(左から)坂口健太郎、常盤貴子、竹内結子

「ここ最近、弁護士ドラマが増えていましたが、今クールでは3本もカブっています」(テレビ誌ライター)

 まず、ふたケタの視聴率で好発進した弁護士モノが、常盤貴子主演の『グッドワイフ』(TBS系)。常盤演じる元・弁護士の主婦が、唐沢寿明演じるエリート検事の夫が汚職事件に巻き込まれたことで、法曹界に復帰するというストーリーだ。

「吉田鋼太郎さん、小泉孝太郎さん、水原希子さんと共演陣も豪華で、放送前から話題になっていました」(同・テレビ誌ライター)

 一方、天才弁護士役の竹内結子が主演を務める『スキャンダル専門弁護士QUEEN』(フジテレビ系)は、法廷シーンがないという異色作だ。共演は水川あさみ、中川大志、バカリズム。

「日本テレビ系列で放送中の『イノセンス』は、坂口健太郎さんと川口春奈さんが演じる若き弁護士コンビが科学者やジャーナリストたちの協力を得て、冤罪事件に立ち向かっていくリーガル・ドラマです。3本とも設定は違いますが、主演の職業はすべて弁護士。視聴率を食い合ってしまうのではないかという懸念の声もあります」(同・テレビ誌ライター)

視聴率をとれる“金脈”

 なぜ“リーガル・ブーム”が巻き起こったのか。

「昨年10月クールの連続ドラマでもっとも好調だったのが、米倉涼子さんが主演を務めたテレビ朝日系の『リーガルV』で、平均視聴率15・7%。織田裕二さんと鈴木保奈美さんの27年ぶりの共演が話題となったフジテレビ系の『SUITS』も弁護士モノで、平均視聴率10・8%と健闘しました」(スポーツ紙記者)

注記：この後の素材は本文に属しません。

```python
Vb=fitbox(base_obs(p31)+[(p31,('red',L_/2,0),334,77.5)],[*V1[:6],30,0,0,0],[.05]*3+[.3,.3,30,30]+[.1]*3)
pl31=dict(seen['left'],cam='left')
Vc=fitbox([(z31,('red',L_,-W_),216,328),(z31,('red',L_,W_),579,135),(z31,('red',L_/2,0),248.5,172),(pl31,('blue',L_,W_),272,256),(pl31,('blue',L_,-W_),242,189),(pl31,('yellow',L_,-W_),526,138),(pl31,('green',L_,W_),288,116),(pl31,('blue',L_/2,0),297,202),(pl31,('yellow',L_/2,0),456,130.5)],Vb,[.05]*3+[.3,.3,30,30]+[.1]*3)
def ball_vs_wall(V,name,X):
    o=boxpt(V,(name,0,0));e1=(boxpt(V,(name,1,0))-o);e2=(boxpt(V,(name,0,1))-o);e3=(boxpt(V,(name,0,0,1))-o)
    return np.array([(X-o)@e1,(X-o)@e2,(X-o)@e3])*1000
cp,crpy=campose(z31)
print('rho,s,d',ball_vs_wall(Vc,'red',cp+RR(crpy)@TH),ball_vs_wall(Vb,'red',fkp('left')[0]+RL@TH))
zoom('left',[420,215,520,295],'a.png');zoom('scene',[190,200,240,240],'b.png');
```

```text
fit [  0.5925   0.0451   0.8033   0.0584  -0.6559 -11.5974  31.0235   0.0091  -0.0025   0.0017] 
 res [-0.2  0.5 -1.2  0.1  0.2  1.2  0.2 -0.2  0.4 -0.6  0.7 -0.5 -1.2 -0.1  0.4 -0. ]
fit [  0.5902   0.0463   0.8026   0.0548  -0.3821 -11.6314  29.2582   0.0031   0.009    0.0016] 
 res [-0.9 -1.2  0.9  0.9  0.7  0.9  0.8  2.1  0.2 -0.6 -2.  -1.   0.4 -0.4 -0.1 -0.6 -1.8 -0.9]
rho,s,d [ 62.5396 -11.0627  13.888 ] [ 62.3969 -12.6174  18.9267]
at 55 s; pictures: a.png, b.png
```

 さらに'18年に放送された連続ドラマの中でもっとも平均視聴率が高かったのも、松本潤が主演を務めた『99・9-刑事専門弁護士-』(TBS系)だった。

1話完結モノですから、1回見逃しても物語についていけて、数字も落ちにくい。制作サイドとしては“視聴率をとれる金脈”を見つけた気になっているのかもしれません」(同・スポーツ紙記者)

 脚本家が大御所だったり、名前だけで視聴率がとれる俳優の出演などの例外を除いて、制作サイドは細かい統計をもとにしてドラマ企画を決定しているという。

「10代、20代のテレビ離れはかなり進んでいて、現在の大半の視聴者は40代以上。視聴率を稼ぎたいなら、この層に受け入れられるドラマを制作することが大前提になっています」(制作会社スタッフ)

 もどかしい恋愛モノや学園モノが以前より少なくなっているのは、視聴者層の変化によるものだという。

「弁護士ドラマで繰り広げられるのは、いわゆる勧善懲悪の世界です。かつては江戸時代を舞台にしたTBS系の『水戸黄門』や『大岡越前』、テレビ朝日系の『遠山の金さん』はお茶の間の定番ドラマでした。警察を舞台にした日本テレビ系の『太陽にほえろ!』、テレビ朝日系の『西部警察』、フジテレビ系の『踊る大捜査線』は国民的な人気ドラマといえます」(テレビ局関係者)

 さらには舞台がオフィスに変わり、『ハケンの品格』(日本テレビ系)、『半沢直樹』(TBS系)といったドラマが生み出されてヒットした。

舞台を変えても、結局は善が悪を懲らしめるという“わかりやすいストーリー”がウケるんだと思いますよ」(同・テレビ局関係者)

 弁護士ドラマが人気を集めているのは、社会的背景も影響している。